If you just want to stay around Akumal, a golf cart is the way to go. However, the road is narrow, taxis drive fast, and there are lots of walkers and bikes.
Owning a golf cart in many respects is like owning a boat − lots of maintenance is required. The salt air is unforgiving. Batteries need to be replaced and they are not cheap. Vinyl seats have to be treated, and the rust just goes on and on. Then there are the topes to consider, so your cart has to have good clearance.

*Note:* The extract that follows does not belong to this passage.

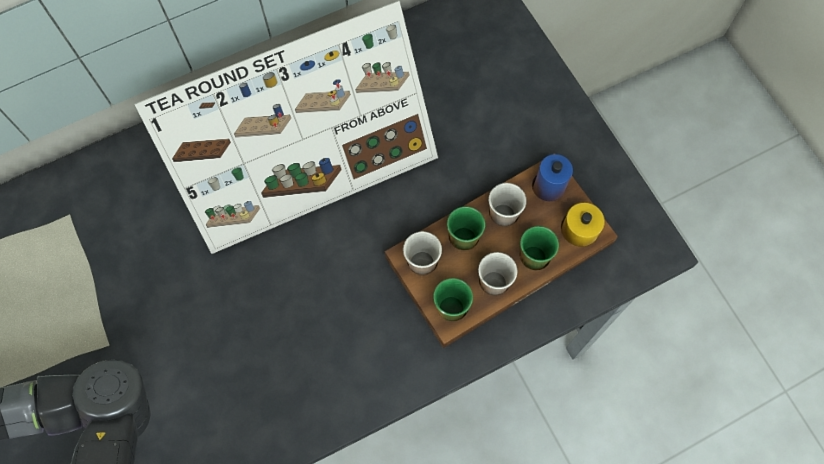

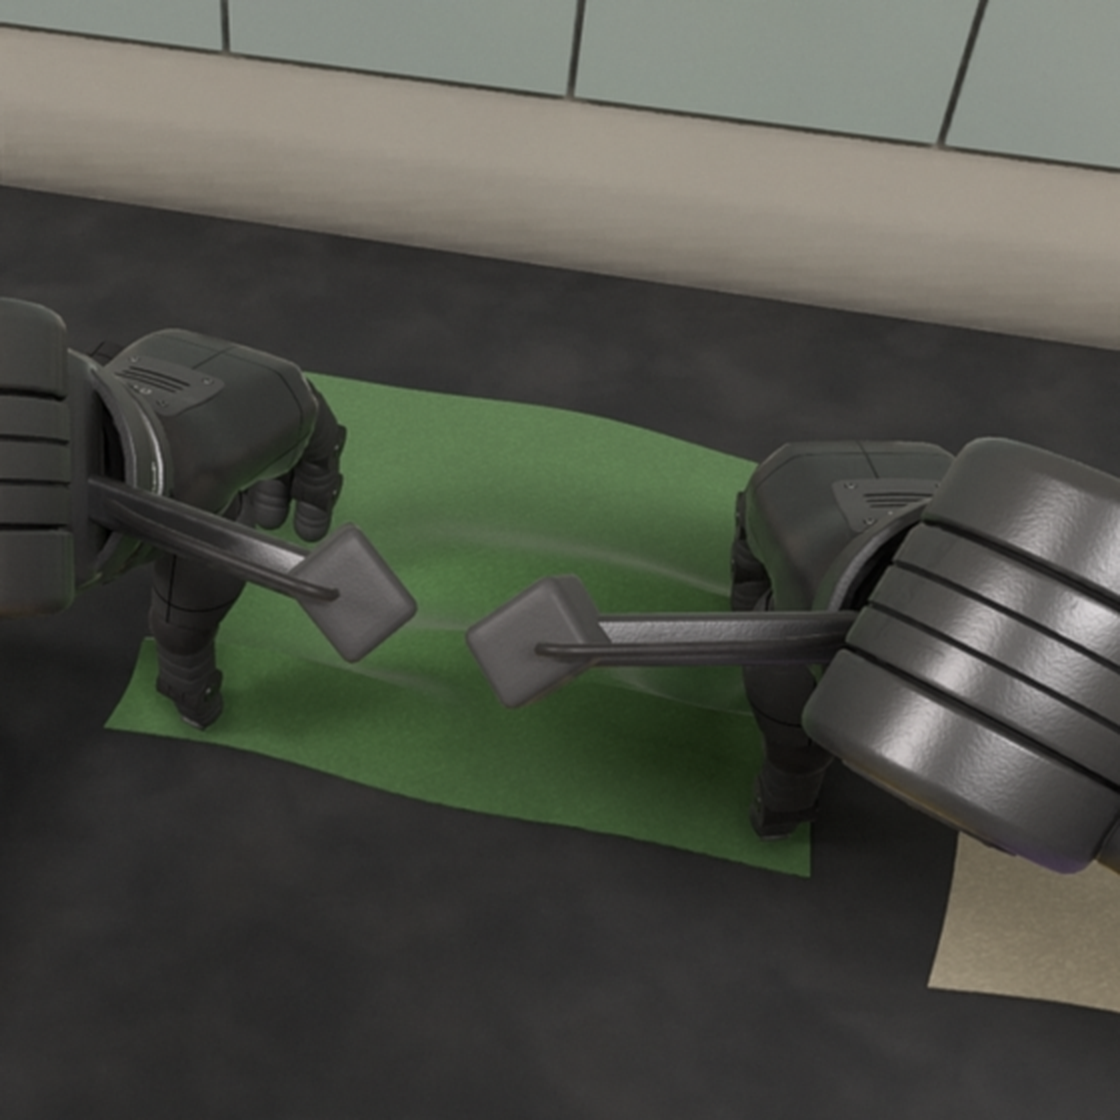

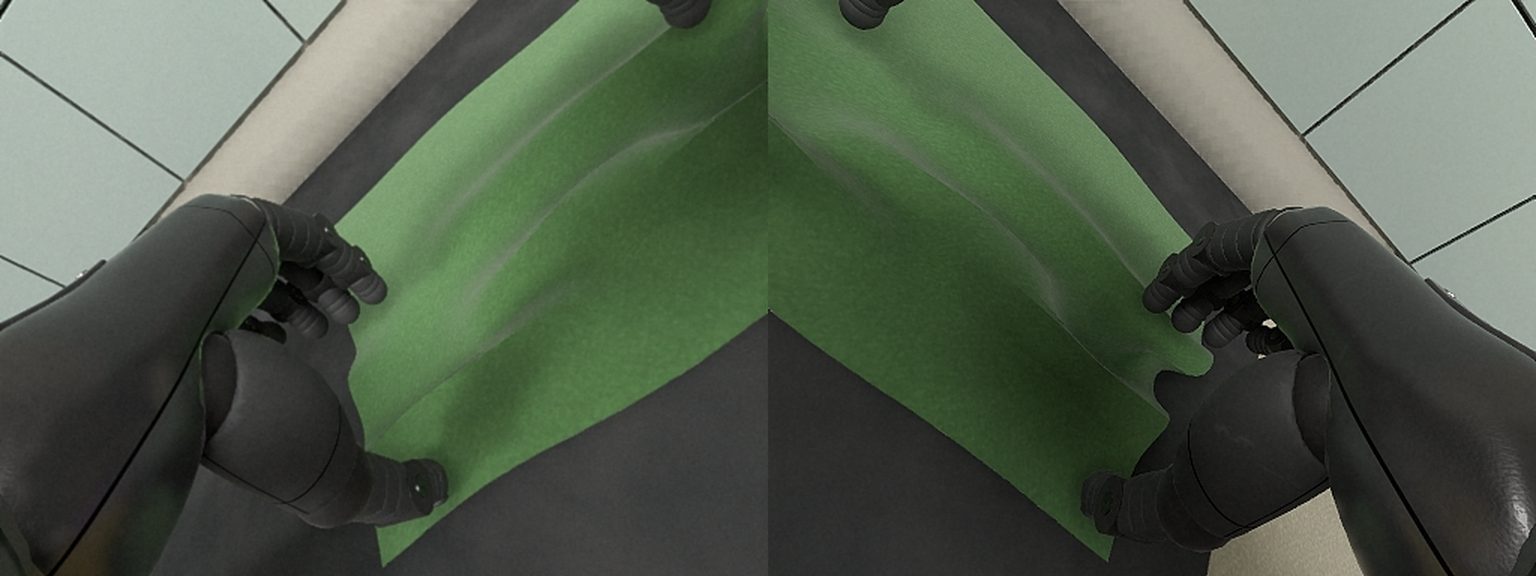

I interviewed my friend Joel, who has become an expert on golf carts and this is what he tells me. Routine maintenance is a must. That is done by you if you own the cart. You have to remember to charge it overnight if it’s battery operated. Joel rents one of carts to renters of his house. Here are some of his guidelines and requirements: The cart is fully charged when you receive it. Park in the same place when you leave. Always call us if there is a problem. Max capacity of 4 adults. No drivers under the age of 16. This also means a 5 year old on your lap cannot drive.
Golf carts cannot cross the bridge into the pueblo. The local police may take notice and could give you a ticket or fine.
It is a fun way to get around. Please keep in mind that if you choose a golf cart, you are sharing the road with lots of cars, vans, walkers and people on bikes. If you find a line of cars behind you, pull over so they can pass. A little common courtesy for all on the road goes a long way for a joyful ride.